In a further example shown in FIG. 7, hydraulic pump 112 may be replaced by a generator 172 connected to electric motors 174 and 176 through respective controllers 178 and 180. Controllers 178, 180 may be on-off type controls, or could incorporate speed variation, such as by voltage control, frequency control, or current control. Controllers 178, 180 may be eliminated in favor of a single controller if desired.

While depicted herein as being a self-standing, wheeled assembly, dispenser 100 may be integrated into or demountably coupled to a motorized service vehicle or other object, and may or may not have its own wheels.

While the present invention has been described in connection with what is considered the most practical and preferred embodiment, it is to be understood that the present invention is not to be limited to the disclosed arrangements, but is intended to cover various arrangements which are included within the spirit and scope of the broadest possible interpretation of the appended claims so as to encompass all modifications and equivalent arrangements which are possible.

Claims

1. A dispenser for preparing and dispensing binary viscous fluids including aggregate, the dispenser comprising: a chassis;a first hopper for storing a first component of a final blended viscous fluid and a second hopper for storing a second component of the final blended viscous fluid, wherein the first hopper and the second hopper are ultimately coupled to the chassis;a power plant on the chassis;a first pump and a second pump each in fluid communication with a respective one of the first hopper and the second hopper, andeach ultimately coupled to the chassis;a mixer in fluid communication with the first pump and the second pump and configured to blend inputs from the first pump and the second pump;a mechanical ratio adjuster configured to selectively establish different ratios of pump output of the first pump relative to the second pump, wherein the mechanical ratio adjuster is a valve to selectively establish different ratios of pump output of the first pump and second pump;a fluid circuit establishing fluid communication between the first hopper and the second hopper to the respective ones of the first pump and the second pump;an output conduit in fluid communication with the mixer, whereby a blended binary fluid may be prepared and pumped from the dispenser onto an environmental substrate; and,a hydraulic pump rotatably coupled to the power plant and a first and second hydraulic motor rotatably coupled to the hydraulic pump, wherein the first pump is rotatably coupled to the first hydraulic motor and the second pump is rotatably coupled to the second hydraulic motor.

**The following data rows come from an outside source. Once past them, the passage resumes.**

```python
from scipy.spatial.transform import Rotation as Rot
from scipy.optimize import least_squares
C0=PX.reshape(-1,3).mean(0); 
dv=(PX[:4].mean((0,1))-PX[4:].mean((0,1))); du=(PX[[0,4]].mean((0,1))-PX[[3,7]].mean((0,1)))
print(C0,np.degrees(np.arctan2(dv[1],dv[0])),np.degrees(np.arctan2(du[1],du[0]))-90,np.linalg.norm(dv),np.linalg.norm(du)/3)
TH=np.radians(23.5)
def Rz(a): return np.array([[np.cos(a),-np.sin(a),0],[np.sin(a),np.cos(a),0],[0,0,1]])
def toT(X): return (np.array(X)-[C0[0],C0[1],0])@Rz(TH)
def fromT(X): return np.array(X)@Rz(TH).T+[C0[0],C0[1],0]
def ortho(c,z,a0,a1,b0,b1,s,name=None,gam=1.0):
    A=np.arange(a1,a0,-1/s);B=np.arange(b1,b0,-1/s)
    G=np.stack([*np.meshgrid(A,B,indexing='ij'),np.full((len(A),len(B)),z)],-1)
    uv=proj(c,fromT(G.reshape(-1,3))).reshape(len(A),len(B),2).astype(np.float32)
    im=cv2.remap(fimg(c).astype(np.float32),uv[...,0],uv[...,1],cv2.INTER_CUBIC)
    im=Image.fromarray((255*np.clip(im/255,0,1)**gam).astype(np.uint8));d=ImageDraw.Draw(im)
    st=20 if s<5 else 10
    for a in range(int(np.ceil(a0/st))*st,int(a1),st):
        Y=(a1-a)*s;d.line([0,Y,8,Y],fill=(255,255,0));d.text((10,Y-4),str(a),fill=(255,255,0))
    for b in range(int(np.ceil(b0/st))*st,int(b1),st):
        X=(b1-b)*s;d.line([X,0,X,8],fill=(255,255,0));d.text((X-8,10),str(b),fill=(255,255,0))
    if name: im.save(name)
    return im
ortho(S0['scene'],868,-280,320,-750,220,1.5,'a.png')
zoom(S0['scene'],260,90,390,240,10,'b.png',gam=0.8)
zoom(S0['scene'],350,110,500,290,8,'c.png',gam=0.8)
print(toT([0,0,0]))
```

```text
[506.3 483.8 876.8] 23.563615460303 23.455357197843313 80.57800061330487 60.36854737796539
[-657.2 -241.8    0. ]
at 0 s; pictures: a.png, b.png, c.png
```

2. The dispenser of claim 1, further comprising a handle for maneuvering the dispenser, the handle ultimately fixed to the chassis.

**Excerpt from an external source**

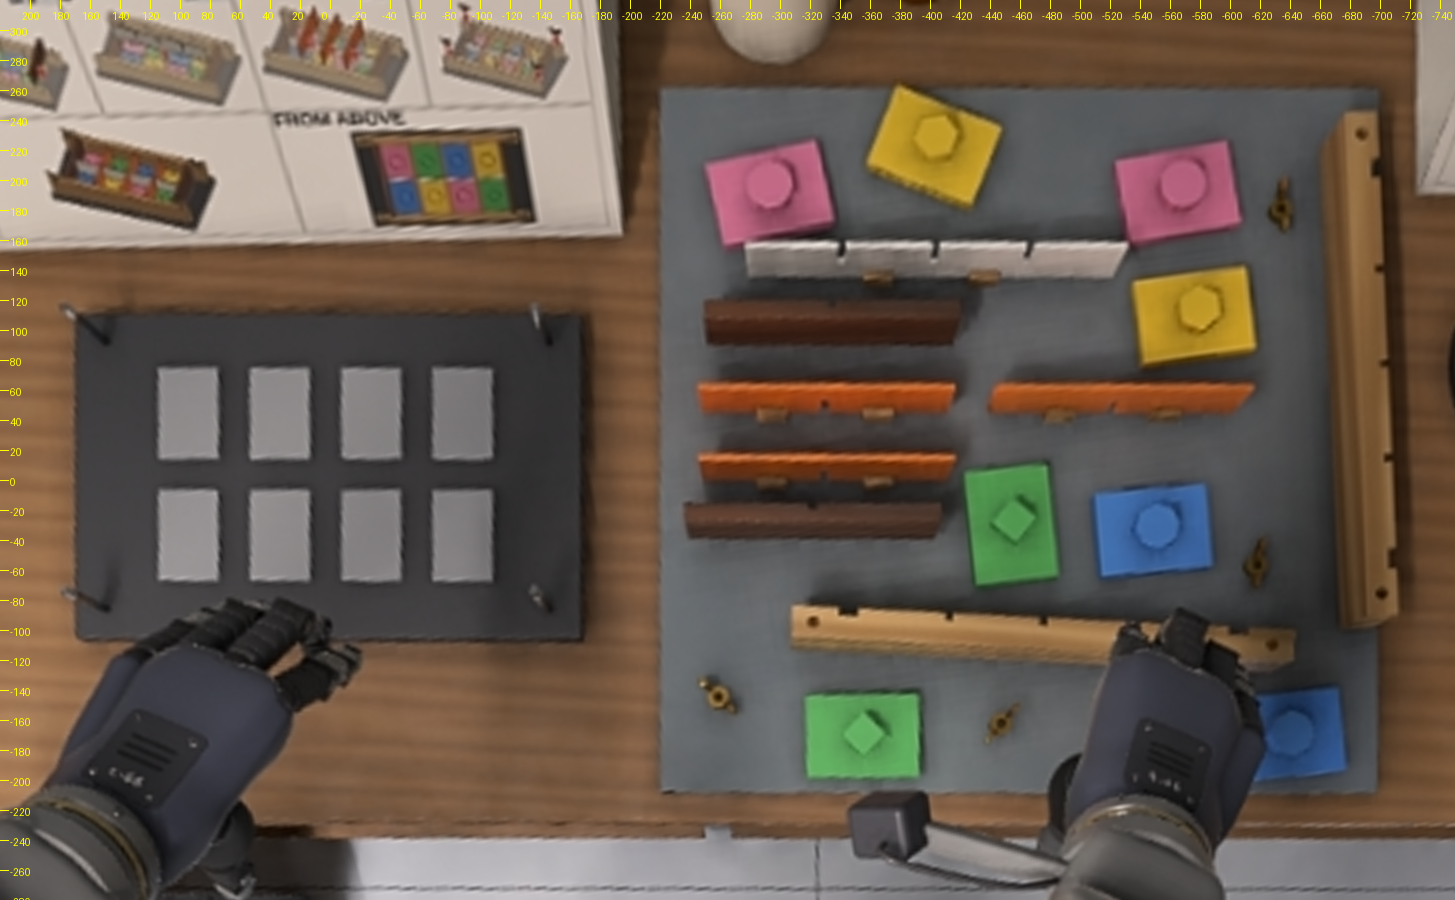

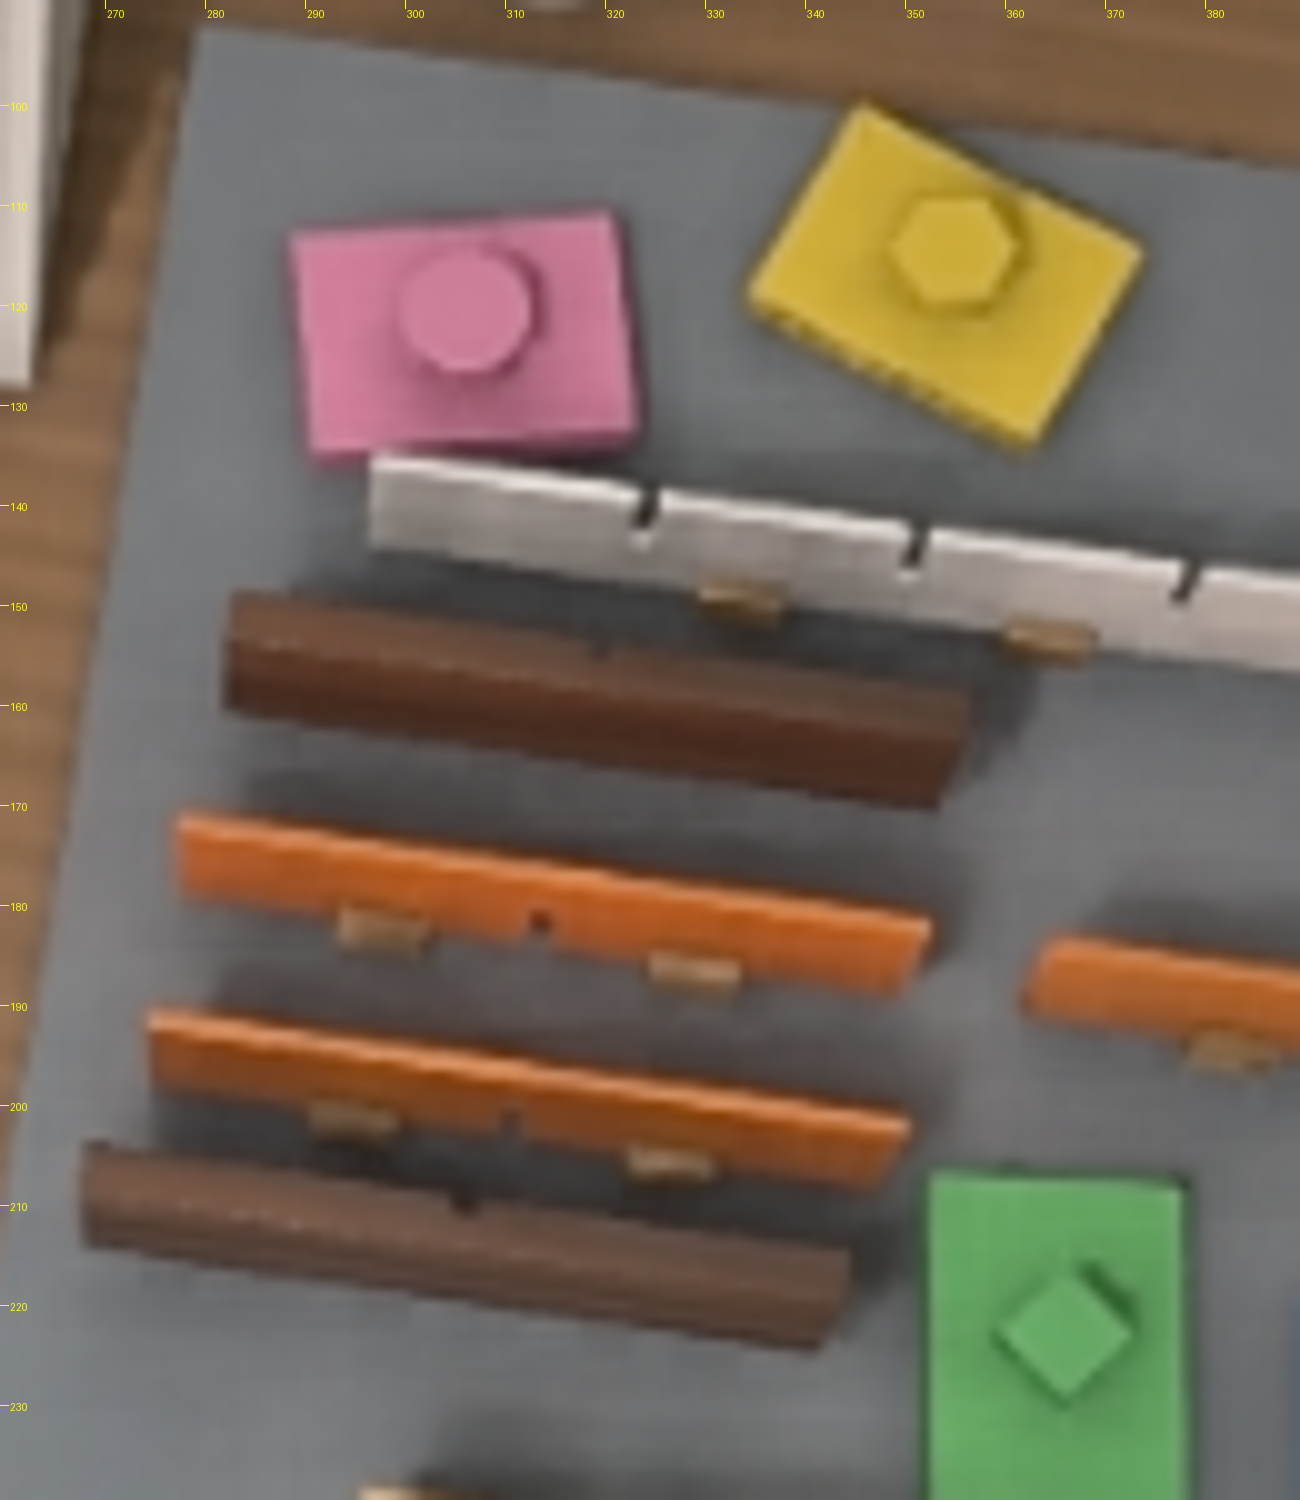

3. The dispenser of claim 1, further comprising at least one front wheel and at east rear wheel rotatably coupled to the chassis.

4. The dispenser of claim 1, further comprising an air compressor rotatably coupled to the power plant and in fluid communication with the output conduit, whereby blended binary fluid may be dispensed pneumatically.

5. The dispenser of claim 1, wherein the mixer comprises a rotary helical mixing element.

6. The dispenser of claim 1, wherein at least one of the first pump and the second pump is an auger type pump.

7. The dispenser of claim 1, further comprising a flushing feature for cleaning out the mixer and the output conduit, comprising flushing ports in fluid communication with a flow path of each component of the viscous fluid.